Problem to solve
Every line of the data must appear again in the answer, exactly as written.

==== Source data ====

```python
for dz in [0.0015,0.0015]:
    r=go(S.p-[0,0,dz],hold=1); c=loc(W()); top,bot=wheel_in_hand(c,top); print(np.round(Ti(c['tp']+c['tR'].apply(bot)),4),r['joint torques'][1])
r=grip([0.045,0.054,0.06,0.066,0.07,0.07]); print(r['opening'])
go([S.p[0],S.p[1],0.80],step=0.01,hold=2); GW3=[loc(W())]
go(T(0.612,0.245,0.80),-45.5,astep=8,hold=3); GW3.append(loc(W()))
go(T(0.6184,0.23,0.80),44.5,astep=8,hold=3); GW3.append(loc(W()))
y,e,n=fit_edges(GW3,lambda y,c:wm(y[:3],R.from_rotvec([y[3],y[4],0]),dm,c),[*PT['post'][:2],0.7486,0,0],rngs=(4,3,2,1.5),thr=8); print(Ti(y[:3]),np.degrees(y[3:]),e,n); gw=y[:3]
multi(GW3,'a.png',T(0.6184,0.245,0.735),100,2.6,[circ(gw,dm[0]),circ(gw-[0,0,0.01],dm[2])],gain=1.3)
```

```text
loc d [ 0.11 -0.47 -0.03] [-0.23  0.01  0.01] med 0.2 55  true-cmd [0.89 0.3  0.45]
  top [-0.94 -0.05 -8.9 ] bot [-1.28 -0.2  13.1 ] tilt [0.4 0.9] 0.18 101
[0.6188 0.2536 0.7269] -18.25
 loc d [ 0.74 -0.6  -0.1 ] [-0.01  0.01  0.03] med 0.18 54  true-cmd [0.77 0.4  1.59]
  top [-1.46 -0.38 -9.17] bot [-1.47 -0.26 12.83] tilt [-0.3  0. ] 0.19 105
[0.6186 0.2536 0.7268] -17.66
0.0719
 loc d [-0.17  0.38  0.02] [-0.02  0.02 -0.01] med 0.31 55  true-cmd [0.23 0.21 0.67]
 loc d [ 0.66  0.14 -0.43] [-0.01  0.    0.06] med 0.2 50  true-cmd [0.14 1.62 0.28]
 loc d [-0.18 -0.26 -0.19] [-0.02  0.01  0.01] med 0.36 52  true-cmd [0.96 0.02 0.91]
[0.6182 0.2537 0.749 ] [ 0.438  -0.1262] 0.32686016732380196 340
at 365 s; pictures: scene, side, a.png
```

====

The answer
```python
for dz in [0.0015,0.0015]:
    r=go(S.p-[0,0,dz],hold=1); c=loc(W()); top,bot=wheel_in_hand(c,top); print(np.round(Ti(c['tp']+c['tR'].apply(bot)),4),r['joint torques'][1])
r=grip([0.045,0.054,0.06,0.066,0.07,0.07]); print(r['opening'])
go([S.p[0],S.p[1],0.80],step=0.01,hold=2); GW3=[loc(W())]
go(T(0.612,0.245,0.80),-45.5,astep=8,hold=3); GW3.append(loc(W()))
go(T(0.6184,0.23,0.80),44.5,astep=8,hold=3); GW3.append(loc(W()))
y,e,n=fit_edges(GW3,lambda y,c:wm(y[:3],R.from_rotvec([y[3],y[4],0]),dm,c),[*PT['post'][:2],0.7486,0,0],rngs=(4,3,2,1.5),thr=8); print(Ti(y[:3]),np.degrees(y[3:]),e,n); gw=y[:3]
multi(GW3,'a.png',T(0.6184,0.245,0.735),100,2.6,[circ(gw,dm[0]),circ(gw-[0,0,0.01],dm[2])],gain=1.3)
```

```text
loc d [ 0.11 -0.47 -0.03] [-0.23  0.01  0.01] med 0.2 55  true-cmd [0.89 0.3  0.45]
  top [-0.94 -0.05 -8.9 ] bot [-1.28 -0.2  13.1 ] tilt [0.4 0.9] 0.18 101
[0.6188 0.2536 0.7269] -18.25
 loc d [ 0.74 -0.6  -0.1 ] [-0.01  0.01  0.03] med 0.18 54  true-cmd [0.77 0.4  1.59]
  top [-1.46 -0.38 -9.17] bot [-1.47 -0.26 12.83] tilt [-0.3  0. ] 0.19 105
[0.6186 0.2536 0.7268] -17.66
0.0719
 loc d [-0.17  0.38  0.02] [-0.02  0.02 -0.01] med 0.31 55  true-cmd [0.23 0.21 0.67]
 loc d [ 0.66  0.14 -0.43] [-0.01  0.    0.06] med 0.2 50  true-cmd [0.14 1.62 0.28]
 loc d [-0.18 -0.26 -0.19] [-0.02  0.01  0.01] med 0.36 52  true-cmd [0.96 0.02 0.91]
[0.6182 0.2537 0.749 ] [ 0.438  -0.1262] 0.32686016732380196 340
at 365 s; pictures: scene, side, a.png
```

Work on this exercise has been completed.